The burning of Trumpan Church did not come from nowhere. It was an act of retaliation for the MacLeod massacre of MacDonalds on the Isle of Eigg a year or two earlier, when the entire population of the island had been suffocated in the Cave of Frances after MacLeod raiders lit a fire at the cave's entrance. That massacre, in turn, had been provoked by earlier MacDonald offences against the MacLeods. The feud between the two clans stretched across decades and multiple islands, each atrocity answered by another, each reprisal justified by the last. Both clans held territory across the Hebrides and the Isle of Skye, and their proximity guaranteed friction. By the late 16th century, the violence had escalated beyond cattle raids and territorial skirmishes into deliberate mass killing. Trumpan Church and the Cave of Frances were two faces of the same catastrophe -- a cycle in which the victims of one generation became the perpetrators of the next.

Trapped at Ardmore

The MacDonalds had planned their attack with the confidence of men who expected to strike and withdraw before word could reach the MacLeod stronghold at Dunvegan, roughly eight miles to the south. Setting fire to a church full of worshippers was not a military engagement but an act of terror designed to inflict maximum grief with minimum risk. The miscalculation was the tide. As the MacDonalds prepared to return to their galleys after the burning, the water had dropped far enough to beach the boats. They could not push off. Meanwhile, the dying girl's warning had reached Dunvegan, and the MacLeod chief had marshalled his men and set out at speed for Ardmore Bay. When they arrived, the MacDonalds were caught between a hostile coastline and an enemy force with every reason to show no mercy.

The Dyke and the Dead

The battle was short and one-sided. With no galleys to retreat to, the MacDonalds fought where they stood. The MacLeods, driven by fury at the destruction of their church and the killing of their kin, cut down the raiders almost to a man. Very few MacDonalds survived. After the fighting ended, the MacLeods dragged the bodies to a nearby turf dyke -- a low wall of earth and grass used to mark field boundaries -- and toppled the wall onto them. The collapsed dyke became a mass grave, and the event became known as Blar Milleadh Garaidh: the Battle of the Spoiling Dyke, or the Battle of the Spoiled Dyke.

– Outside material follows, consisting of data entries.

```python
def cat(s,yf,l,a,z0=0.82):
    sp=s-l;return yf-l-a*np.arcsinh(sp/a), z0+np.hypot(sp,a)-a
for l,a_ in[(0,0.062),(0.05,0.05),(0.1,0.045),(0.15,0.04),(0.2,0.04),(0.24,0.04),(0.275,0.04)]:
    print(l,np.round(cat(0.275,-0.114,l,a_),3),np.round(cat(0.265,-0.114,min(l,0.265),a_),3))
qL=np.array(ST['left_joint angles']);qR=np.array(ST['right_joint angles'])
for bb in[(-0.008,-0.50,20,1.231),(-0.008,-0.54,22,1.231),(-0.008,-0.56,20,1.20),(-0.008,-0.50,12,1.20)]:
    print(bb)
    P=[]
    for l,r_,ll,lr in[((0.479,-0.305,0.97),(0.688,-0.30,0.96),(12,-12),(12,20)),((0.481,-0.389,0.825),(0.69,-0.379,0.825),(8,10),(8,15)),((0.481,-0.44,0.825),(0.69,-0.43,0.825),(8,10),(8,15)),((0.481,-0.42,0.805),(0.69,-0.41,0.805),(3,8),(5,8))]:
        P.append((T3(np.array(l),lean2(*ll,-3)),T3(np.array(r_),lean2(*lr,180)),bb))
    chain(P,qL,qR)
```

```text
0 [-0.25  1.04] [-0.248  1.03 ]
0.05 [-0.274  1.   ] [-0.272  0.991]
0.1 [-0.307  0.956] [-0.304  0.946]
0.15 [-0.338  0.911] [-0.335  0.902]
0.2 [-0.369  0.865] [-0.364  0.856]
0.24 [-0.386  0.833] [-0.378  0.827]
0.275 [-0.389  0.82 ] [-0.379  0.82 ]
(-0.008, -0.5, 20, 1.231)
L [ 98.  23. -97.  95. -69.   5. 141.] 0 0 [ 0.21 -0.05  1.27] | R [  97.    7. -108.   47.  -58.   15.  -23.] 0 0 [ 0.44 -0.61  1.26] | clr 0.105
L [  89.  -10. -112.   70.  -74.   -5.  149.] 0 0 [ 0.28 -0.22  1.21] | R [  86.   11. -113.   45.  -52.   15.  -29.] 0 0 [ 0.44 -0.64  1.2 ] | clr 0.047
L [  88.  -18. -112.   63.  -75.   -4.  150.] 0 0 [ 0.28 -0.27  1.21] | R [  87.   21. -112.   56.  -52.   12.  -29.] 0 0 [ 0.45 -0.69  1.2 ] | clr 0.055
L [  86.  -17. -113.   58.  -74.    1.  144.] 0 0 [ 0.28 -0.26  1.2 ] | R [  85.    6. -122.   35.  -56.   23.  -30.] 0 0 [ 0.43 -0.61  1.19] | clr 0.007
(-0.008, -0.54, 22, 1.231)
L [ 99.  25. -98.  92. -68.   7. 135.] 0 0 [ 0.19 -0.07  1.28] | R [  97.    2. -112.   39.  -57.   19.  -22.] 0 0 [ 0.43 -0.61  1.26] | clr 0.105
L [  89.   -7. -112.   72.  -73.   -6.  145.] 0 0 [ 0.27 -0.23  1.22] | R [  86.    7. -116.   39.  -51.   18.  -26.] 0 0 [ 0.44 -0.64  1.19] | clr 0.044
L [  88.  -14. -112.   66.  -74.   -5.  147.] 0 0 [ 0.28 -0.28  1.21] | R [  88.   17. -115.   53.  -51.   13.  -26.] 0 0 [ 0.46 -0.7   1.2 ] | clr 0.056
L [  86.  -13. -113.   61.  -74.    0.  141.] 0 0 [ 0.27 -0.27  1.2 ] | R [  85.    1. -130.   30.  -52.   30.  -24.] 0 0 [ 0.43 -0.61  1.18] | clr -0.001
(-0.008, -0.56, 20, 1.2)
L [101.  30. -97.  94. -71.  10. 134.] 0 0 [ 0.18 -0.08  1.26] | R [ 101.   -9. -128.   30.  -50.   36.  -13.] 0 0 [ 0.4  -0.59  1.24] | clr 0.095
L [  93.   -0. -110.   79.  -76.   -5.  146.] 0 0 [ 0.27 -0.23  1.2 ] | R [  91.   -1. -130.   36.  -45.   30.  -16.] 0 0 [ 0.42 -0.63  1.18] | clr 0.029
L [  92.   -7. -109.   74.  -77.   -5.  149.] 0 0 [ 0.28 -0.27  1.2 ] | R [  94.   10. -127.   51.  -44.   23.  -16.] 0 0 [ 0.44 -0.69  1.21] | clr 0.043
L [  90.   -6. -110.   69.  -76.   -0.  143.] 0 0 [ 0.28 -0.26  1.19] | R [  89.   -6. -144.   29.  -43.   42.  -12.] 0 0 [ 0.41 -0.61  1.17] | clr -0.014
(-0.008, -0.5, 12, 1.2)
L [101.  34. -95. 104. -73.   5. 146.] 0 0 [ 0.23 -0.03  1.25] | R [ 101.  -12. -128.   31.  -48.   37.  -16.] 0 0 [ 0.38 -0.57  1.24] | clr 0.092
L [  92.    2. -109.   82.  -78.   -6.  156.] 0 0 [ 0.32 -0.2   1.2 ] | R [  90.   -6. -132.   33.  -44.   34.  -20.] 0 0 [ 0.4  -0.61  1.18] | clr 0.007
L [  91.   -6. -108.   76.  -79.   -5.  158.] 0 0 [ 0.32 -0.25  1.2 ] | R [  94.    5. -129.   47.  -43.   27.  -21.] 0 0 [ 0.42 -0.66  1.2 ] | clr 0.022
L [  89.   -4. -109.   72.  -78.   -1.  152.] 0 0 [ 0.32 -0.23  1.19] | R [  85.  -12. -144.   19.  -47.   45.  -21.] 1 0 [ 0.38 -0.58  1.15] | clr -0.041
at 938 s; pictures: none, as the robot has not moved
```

The name is grimly domestic, as if the defining feature of the day were the ruination of a piece of agricultural infrastructure rather than the killing of dozens of men. But that is how the Highlands remembered it -- by the dyke that was spoiled, the wall that fell on the dead, the boundary marker that became a burial mound. Today, the site near Trumpan on the Waternish peninsula carries no memorial other than the name itself, preserved in Gaelic and English by people who understood that some events need no monument to be remembered.

From the Air

The Battle of the Spoiling Dyke took place in 1578 near Trumpan on the Waternish peninsula, Isle of Skye, at approximately 57.56N, 6.64W near Ardmore Bay. The site is on Skye's northwest coast. Dunvegan Castle lies approximately 8 nm to the south-southeast. Trumpan Church ruins are the nearest identifiable landmark. Nearest airfield is Broadford Airstrip on Skye (no ICAO code), approximately 25 nm southeast, or Plockton on the mainland. Oban Airport (EGEO) lies approximately 70 nm south.